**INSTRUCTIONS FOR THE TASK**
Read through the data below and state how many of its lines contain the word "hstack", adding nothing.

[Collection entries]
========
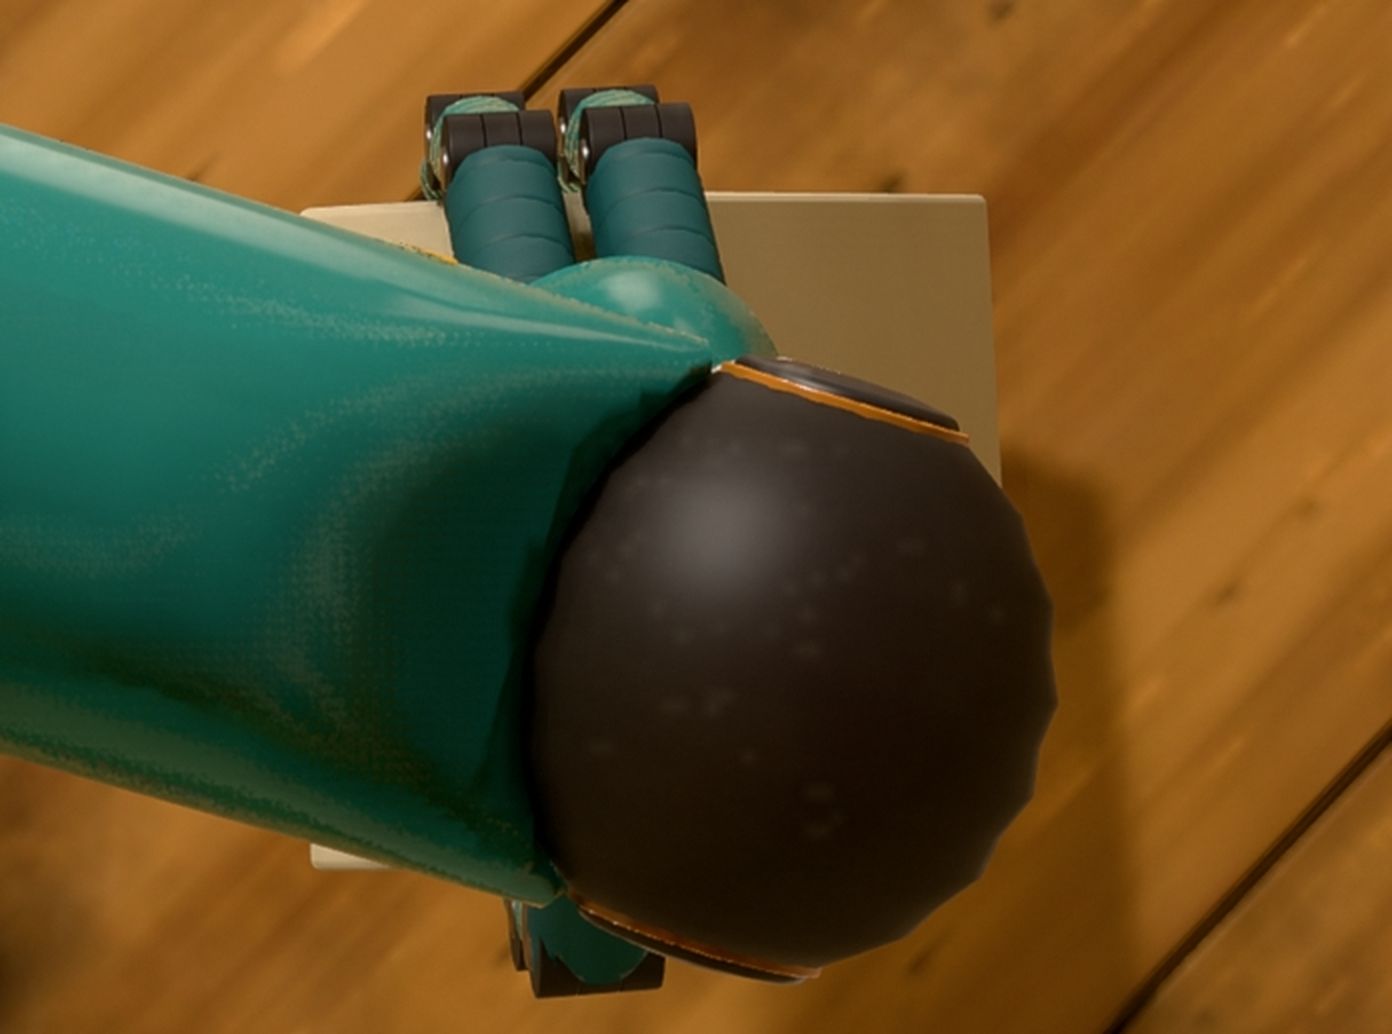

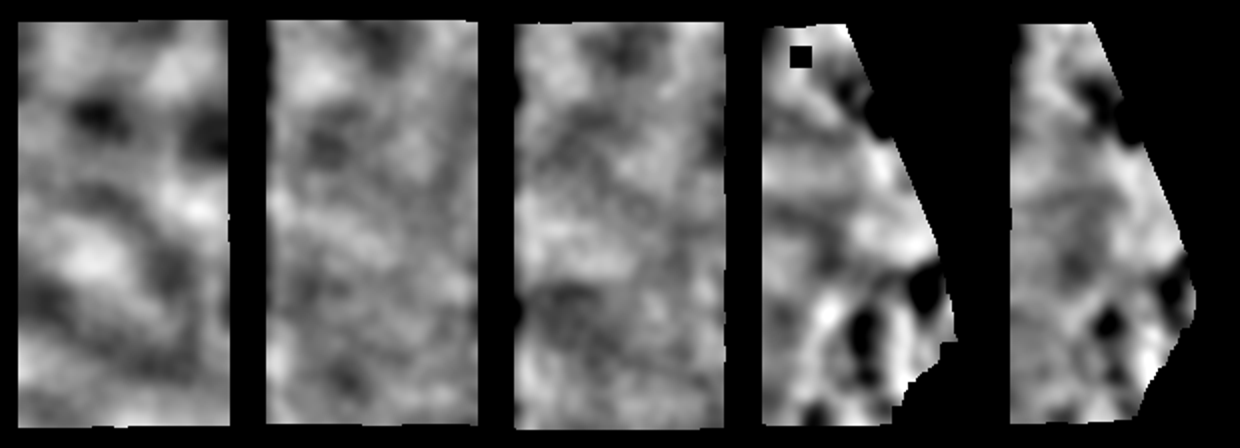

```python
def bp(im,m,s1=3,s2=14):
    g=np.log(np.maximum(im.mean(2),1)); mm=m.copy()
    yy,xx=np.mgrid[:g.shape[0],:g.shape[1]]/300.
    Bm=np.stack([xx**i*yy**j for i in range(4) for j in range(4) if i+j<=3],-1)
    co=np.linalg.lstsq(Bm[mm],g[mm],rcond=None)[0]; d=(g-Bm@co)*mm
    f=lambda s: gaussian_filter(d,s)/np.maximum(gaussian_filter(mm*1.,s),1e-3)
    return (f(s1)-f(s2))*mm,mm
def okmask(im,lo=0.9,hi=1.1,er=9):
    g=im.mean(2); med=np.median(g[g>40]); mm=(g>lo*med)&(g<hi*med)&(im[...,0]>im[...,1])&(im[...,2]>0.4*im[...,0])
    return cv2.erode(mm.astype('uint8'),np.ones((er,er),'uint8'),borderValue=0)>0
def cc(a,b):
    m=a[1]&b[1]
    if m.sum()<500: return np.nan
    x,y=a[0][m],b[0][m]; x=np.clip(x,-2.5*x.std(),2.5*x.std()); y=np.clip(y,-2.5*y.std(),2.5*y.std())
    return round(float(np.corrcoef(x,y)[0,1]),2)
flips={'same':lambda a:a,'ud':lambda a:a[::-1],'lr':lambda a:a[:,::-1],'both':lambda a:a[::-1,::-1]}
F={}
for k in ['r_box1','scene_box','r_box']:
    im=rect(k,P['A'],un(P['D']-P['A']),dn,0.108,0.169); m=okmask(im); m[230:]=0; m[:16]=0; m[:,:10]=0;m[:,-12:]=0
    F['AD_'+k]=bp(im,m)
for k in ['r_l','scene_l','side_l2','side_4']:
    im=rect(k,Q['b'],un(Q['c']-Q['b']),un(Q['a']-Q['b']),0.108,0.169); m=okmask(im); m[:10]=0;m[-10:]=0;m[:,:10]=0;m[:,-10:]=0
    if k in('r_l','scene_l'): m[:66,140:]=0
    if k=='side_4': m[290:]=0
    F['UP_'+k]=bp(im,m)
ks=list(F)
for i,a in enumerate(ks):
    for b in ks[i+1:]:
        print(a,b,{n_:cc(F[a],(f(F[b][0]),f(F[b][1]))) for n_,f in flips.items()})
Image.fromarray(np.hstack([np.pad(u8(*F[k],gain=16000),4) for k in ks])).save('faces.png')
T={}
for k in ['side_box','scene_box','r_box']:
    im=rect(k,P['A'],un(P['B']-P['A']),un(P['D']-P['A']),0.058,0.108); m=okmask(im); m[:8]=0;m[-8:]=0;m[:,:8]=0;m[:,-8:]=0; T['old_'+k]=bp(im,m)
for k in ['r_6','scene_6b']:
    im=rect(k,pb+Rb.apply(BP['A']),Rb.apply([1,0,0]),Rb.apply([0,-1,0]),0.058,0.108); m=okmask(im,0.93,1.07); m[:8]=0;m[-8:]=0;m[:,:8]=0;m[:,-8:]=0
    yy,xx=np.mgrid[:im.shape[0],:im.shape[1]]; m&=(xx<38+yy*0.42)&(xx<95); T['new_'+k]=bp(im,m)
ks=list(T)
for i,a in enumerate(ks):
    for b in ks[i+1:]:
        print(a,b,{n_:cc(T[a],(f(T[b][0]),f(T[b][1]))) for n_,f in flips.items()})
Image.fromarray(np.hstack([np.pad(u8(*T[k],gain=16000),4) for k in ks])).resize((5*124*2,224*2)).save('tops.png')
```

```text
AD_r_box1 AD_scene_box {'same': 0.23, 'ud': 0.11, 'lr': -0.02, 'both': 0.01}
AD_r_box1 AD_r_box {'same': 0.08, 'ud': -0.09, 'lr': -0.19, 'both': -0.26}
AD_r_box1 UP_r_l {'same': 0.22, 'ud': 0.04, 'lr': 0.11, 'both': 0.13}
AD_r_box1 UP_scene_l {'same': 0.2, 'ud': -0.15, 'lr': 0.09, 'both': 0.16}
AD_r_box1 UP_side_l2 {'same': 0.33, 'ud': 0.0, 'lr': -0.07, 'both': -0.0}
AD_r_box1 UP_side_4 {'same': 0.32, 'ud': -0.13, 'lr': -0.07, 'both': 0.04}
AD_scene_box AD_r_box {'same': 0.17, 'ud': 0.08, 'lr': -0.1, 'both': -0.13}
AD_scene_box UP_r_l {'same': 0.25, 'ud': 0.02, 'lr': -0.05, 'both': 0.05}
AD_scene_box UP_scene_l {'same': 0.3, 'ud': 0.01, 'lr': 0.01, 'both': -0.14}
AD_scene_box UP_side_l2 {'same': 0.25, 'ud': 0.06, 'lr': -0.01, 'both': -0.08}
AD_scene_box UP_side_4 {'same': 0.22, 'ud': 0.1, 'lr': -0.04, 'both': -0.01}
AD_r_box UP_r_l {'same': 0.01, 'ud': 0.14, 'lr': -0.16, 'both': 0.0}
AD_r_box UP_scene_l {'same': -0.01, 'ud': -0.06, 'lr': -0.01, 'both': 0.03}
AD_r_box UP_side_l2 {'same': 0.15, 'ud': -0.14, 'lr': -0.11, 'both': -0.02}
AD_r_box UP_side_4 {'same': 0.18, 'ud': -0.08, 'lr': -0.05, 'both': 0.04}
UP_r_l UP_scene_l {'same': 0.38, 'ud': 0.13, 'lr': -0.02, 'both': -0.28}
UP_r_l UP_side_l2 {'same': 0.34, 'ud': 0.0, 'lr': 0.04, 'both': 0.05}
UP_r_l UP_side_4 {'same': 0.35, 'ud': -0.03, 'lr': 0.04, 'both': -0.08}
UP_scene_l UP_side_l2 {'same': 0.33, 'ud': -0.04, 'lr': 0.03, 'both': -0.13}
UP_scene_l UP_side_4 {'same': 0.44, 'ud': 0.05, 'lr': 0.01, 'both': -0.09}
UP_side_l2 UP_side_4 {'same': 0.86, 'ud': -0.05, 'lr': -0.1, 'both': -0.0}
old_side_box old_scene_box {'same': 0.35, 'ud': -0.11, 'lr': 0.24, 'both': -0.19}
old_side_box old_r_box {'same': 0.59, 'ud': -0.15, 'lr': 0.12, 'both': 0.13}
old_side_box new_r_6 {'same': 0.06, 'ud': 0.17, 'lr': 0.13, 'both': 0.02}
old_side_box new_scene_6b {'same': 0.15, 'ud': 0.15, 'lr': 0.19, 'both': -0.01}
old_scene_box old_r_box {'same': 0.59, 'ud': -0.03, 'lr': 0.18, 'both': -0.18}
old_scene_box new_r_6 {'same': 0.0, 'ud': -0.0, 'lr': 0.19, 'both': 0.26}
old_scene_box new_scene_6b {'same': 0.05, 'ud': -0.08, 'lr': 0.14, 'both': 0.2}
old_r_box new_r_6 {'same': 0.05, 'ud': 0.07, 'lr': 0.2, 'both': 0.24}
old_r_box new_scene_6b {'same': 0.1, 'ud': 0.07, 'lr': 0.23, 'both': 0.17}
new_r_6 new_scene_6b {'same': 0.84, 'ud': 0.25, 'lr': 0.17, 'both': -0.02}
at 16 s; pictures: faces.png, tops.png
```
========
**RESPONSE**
2